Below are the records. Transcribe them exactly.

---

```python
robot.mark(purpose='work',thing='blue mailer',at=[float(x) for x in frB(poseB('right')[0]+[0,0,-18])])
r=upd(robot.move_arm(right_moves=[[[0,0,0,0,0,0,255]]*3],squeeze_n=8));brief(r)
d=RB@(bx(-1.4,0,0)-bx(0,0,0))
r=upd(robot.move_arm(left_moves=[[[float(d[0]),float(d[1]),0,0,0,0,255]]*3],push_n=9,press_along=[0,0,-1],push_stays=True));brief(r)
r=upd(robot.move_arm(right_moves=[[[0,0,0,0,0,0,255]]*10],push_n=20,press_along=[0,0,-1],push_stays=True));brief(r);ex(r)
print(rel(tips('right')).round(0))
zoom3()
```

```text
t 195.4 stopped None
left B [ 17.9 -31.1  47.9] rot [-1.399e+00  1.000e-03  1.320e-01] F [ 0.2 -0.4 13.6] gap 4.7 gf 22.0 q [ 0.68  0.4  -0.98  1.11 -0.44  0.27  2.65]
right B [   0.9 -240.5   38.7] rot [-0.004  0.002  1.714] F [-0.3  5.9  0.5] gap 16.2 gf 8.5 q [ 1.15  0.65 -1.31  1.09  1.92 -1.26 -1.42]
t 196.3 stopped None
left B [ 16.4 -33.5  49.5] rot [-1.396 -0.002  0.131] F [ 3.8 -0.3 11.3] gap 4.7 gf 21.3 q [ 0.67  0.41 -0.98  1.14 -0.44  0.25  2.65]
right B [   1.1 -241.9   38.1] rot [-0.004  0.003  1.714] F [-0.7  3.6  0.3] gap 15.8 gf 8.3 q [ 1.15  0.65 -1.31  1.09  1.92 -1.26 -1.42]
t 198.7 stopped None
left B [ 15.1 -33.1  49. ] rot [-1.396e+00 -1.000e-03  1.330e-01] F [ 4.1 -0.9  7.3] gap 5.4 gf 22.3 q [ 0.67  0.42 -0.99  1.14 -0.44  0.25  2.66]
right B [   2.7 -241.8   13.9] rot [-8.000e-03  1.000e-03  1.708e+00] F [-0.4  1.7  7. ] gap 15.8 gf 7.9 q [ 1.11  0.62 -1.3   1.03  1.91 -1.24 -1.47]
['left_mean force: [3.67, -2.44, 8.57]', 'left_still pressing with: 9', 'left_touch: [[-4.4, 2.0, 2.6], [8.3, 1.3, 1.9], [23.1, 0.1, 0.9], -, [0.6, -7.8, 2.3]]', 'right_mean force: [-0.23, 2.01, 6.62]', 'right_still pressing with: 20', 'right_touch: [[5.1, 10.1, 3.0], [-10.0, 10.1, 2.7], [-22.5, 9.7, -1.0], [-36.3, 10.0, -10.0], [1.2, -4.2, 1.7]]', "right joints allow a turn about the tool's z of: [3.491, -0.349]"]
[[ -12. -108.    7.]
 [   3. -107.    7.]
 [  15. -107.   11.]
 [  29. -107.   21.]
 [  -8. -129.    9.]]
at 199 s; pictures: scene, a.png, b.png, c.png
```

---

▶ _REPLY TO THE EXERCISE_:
```python
robot.mark(purpose='work',thing='blue mailer',at=[float(x) for x in frB(poseB('right')[0]+[0,0,-18])])
r=upd(robot.move_arm(right_moves=[[[0,0,0,0,0,0,255]]*3],squeeze_n=8));brief(r)
d=RB@(bx(-1.4,0,0)-bx(0,0,0))
r=upd(robot.move_arm(left_moves=[[[float(d[0]),float(d[1]),0,0,0,0,255]]*3],push_n=9,press_along=[0,0,-1],push_stays=True));brief(r)
r=upd(robot.move_arm(right_moves=[[[0,0,0,0,0,0,255]]*10],push_n=20,press_along=[0,0,-1],push_stays=True));brief(r);ex(r)
print(rel(tips('right')).round(0))
zoom3()
```

```text
t 195.4 stopped None
left B [ 17.9 -31.1  47.9] rot [-1.399e+00  1.000e-03  1.320e-01] F [ 0.2 -0.4 13.6] gap 4.7 gf 22.0 q [ 0.68  0.4  -0.98  1.11 -0.44  0.27  2.65]
right B [   0.9 -240.5   38.7] rot [-0.004  0.002  1.714] F [-0.3  5.9  0.5] gap 16.2 gf 8.5 q [ 1.15  0.65 -1.31  1.09  1.92 -1.26 -1.42]
t 196.3 stopped None
left B [ 16.4 -33.5  49.5] rot [-1.396 -0.002  0.131] F [ 3.8 -0.3 11.3] gap 4.7 gf 21.3 q [ 0.67  0.41 -0.98  1.14 -0.44  0.25  2.65]
right B [   1.1 -241.9   38.1] rot [-0.004  0.003  1.714] F [-0.7  3.6  0.3] gap 15.8 gf 8.3 q [ 1.15  0.65 -1.31  1.09  1.92 -1.26 -1.42]
t 198.7 stopped None
left B [ 15.1 -33.1  49. ] rot [-1.396e+00 -1.000e-03  1.330e-01] F [ 4.1 -0.9  7.3] gap 5.4 gf 22.3 q [ 0.67  0.42 -0.99  1.14 -0.44  0.25  2.66]
right B [   2.7 -241.8   13.9] rot [-8.000e-03  1.000e-03  1.708e+00] F [-0.4  1.7  7. ] gap 15.8 gf 7.9 q [ 1.11  0.62 -1.3   1.03  1.91 -1.24 -1.47]
['left_mean force: [3.67, -2.44, 8.57]', 'left_still pressing with: 9', 'left_touch: [[-4.4, 2.0, 2.6], [8.3, 1.3, 1.9], [23.1, 0.1, 0.9], -, [0.6, -7.8, 2.3]]', 'right_mean force: [-0.23, 2.01, 6.62]', 'right_still pressing with: 20', 'right_touch: [[5.1, 10.1, 3.0], [-10.0, 10.1, 2.7], [-22.5, 9.7, -1.0], [-36.3, 10.0, -10.0], [1.2, -4.2, 1.7]]', "right joints allow a turn about the tool's z of: [3.491, -0.349]"]
[[ -12. -108.    7.]
 [   3. -107.    7.]
 [  15. -107.   11.]
 [  29. -107.   21.]
 [  -8. -129.    9.]]
at 199 s; pictures: scene, a.png, b.png, c.png
```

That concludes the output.